*These steps do not solely apply to Chris Pine. This How To can be used for any celebrity crush who crushes you by dating someone who isn't you.
Step One: Validate the news. Make sure you're hearing this from a reputable source. Do an in-depth google search.
Step Two: Cry. Lots of crying. You've just been dealt the low blow of finding out the beautiful, adorable, sex God Chris Pine is off the market. It's okay to cry. Let it all out. This is your time to purge your emotions.
Step Three: Consume as much alcohol as you can. This step is vital to the next three steps.
Step Four: Send dozens of snapchats to all your friends of pictures of Chris Pine with his new girlfriend with notes like "my life is over" or "WHY GOD WHY?"
Step Five: Listen to "Bitter Rivals" by Sleigh Bells (or any other song with an appropriate level of anger in it) at least 20 times in a row while you google Chris Pine's new girlfriend and come up with a list of reasons why he shouldn't date her.
Step Six: Print out all the pictures you have saved to your computer of Chris Pine. Go to your backyard or any available space and build a fire. Burn all the pictures. This is part of the healing process, it will help you move on.

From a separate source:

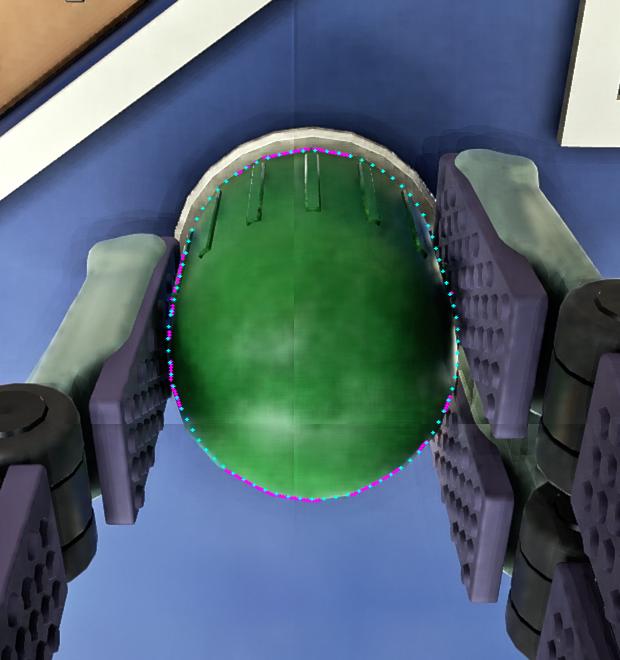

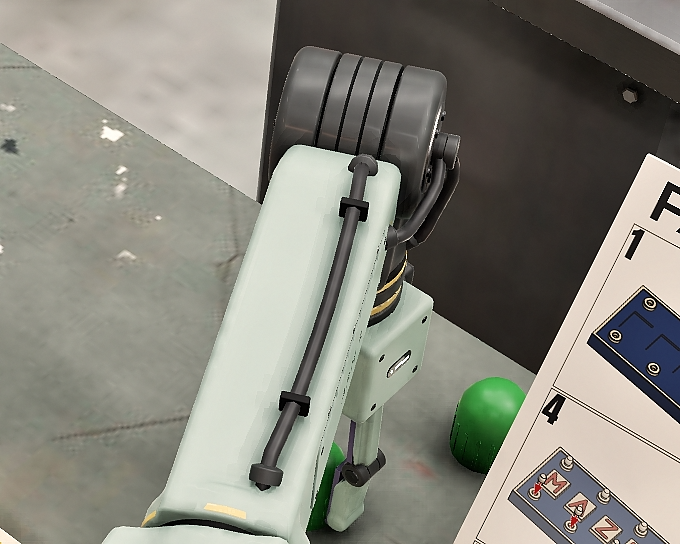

Step Seven: Wear black for a week. This will make you feel infinitely sexier than any beauty pageant winning foreigner Chris Pine could ever date and will complete the mourning process for the children you will never have with him.
Step Eight: Start pretending you have no idea who Chris Pine is. When brought up in conversation say, "Is that the guy from National Treasure?"
Step Nine: Go on to IMDB and give every film Chris Pine has ever been in a 1 Star rating. You're not getting mad, just even.
Step Ten: Find a new celebrity crush to cyber stalk and make babies with in your dreams. Though it'll never be quite the same as Chris, your heart will go on.